Im Vorfeld des Ärztetags hatten vor allem fachärztliche Verbände die neue GOÄ bekämpft und viel Stimmung gemacht. Rund 50 Wortmeldungen zeigten großen Gesprächsbedarf zum Thema an. Am Ende ging es trotzdem schnell und sehr glatt. Die Bundesärztekammer und der Verband der privaten Krankenversicherer werden die neue GOÄ nun an das Bundesgesundheitsministerium weiterreichen und um eine Rechtsverordnung bitten. Die Klarheit und Geschlossenheit des Votums wird die neue Bundesgesundheitsministerin Nina Warken unter Druck setzen, zumal sie sich ja bereits in Leipzig positiv zur GOÄneu geäußert hat. Eigentlich bleibt ihr kaum etwas Anderes als die GOÄ zu genehmigen – eigentlich …

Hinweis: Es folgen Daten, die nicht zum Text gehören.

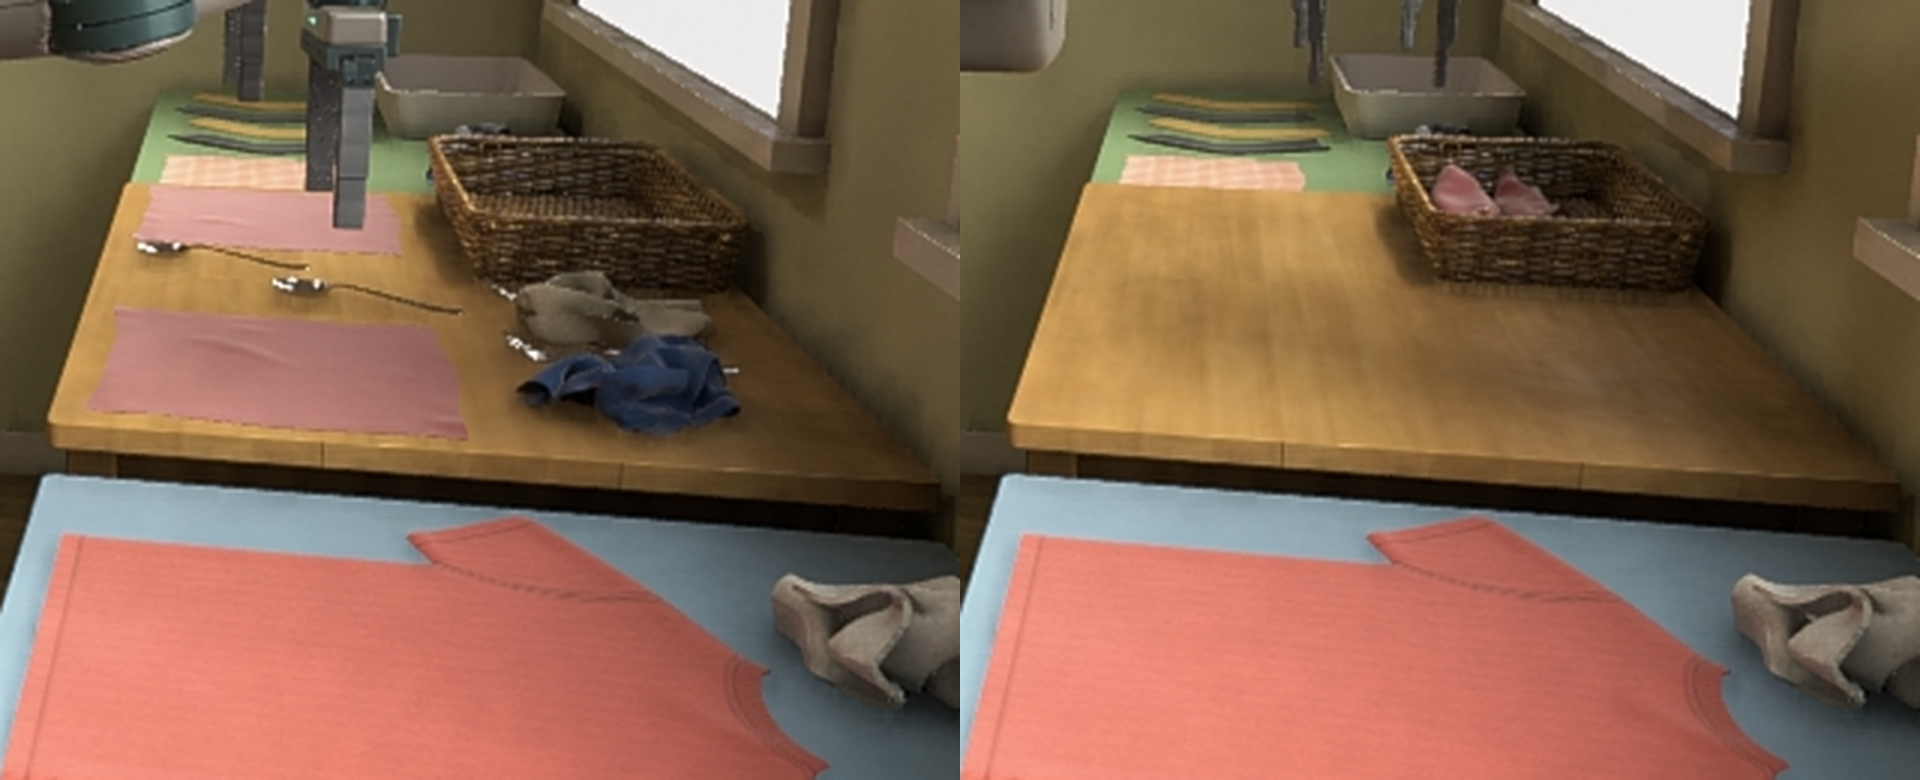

Hausärzteverband lobt richtige
Entscheidung des Ärztetags
Eine richtige Entscheidung sehen die Bundesvorsitzenden des Hausärztinnen- und Hausärzteverbandes, Prof. Nicola Buhlinger-Göpfarth und Dr. Markus Beier, in dem Votum: „Damit ist klar: Die Ärzteschaft steht hinter der GOÄ-Reform! Nach Jahrzehnten des Verhandelns ist das ein wirklicher Durchbruch. Die Bundesärztekammer mit Dr. Klaus Reinhardt an der Spitze hat gute Arbeit geleistet und den Reformprozess über Jahre hinweg geduldig und transparent vorangetrieben. Mit der neuen GOÄ würde nicht nur die Zuwendungsmedizin endlich vernünftig vergütet werden, sie würde auch für Transparenz und Rechtssicherheit sorgen. Die aktuelle Situation, bei der häufig weder die Patientinnen und Patienten noch die Kolleginnen und Kollegen nachvollziehen können, was warum wie abgerechnet werden muss, ist nicht länger hinnehmbar. Jetzt ist das Bundesgesundheitsministerium am Zug. Ärzteschaft und PKV haben geliefert und wie verlangt einen guten Kompromiss vorgelegt. Es gibt jetzt keine Ausreden mehr. Das Bundesgesundheitsministerium muss die GOÄ nun zeitnah erlassen – und zwar besser heute als morgen.“ In Leipzig trat auch Prof. Buhlinger-Göpfarth ans Rednerpult und stellte fest: „Das Wort, das Gespräch, die Beziehungsmedizin – das droht in den Hintergrund zu geraten.“ Die Allgemeinärztin freute sich über eine neue Gewichtung im Gesundheitssystem und sah gar eine „Renaissance des ärztlichen Selbstverständnisses“ am Horizont.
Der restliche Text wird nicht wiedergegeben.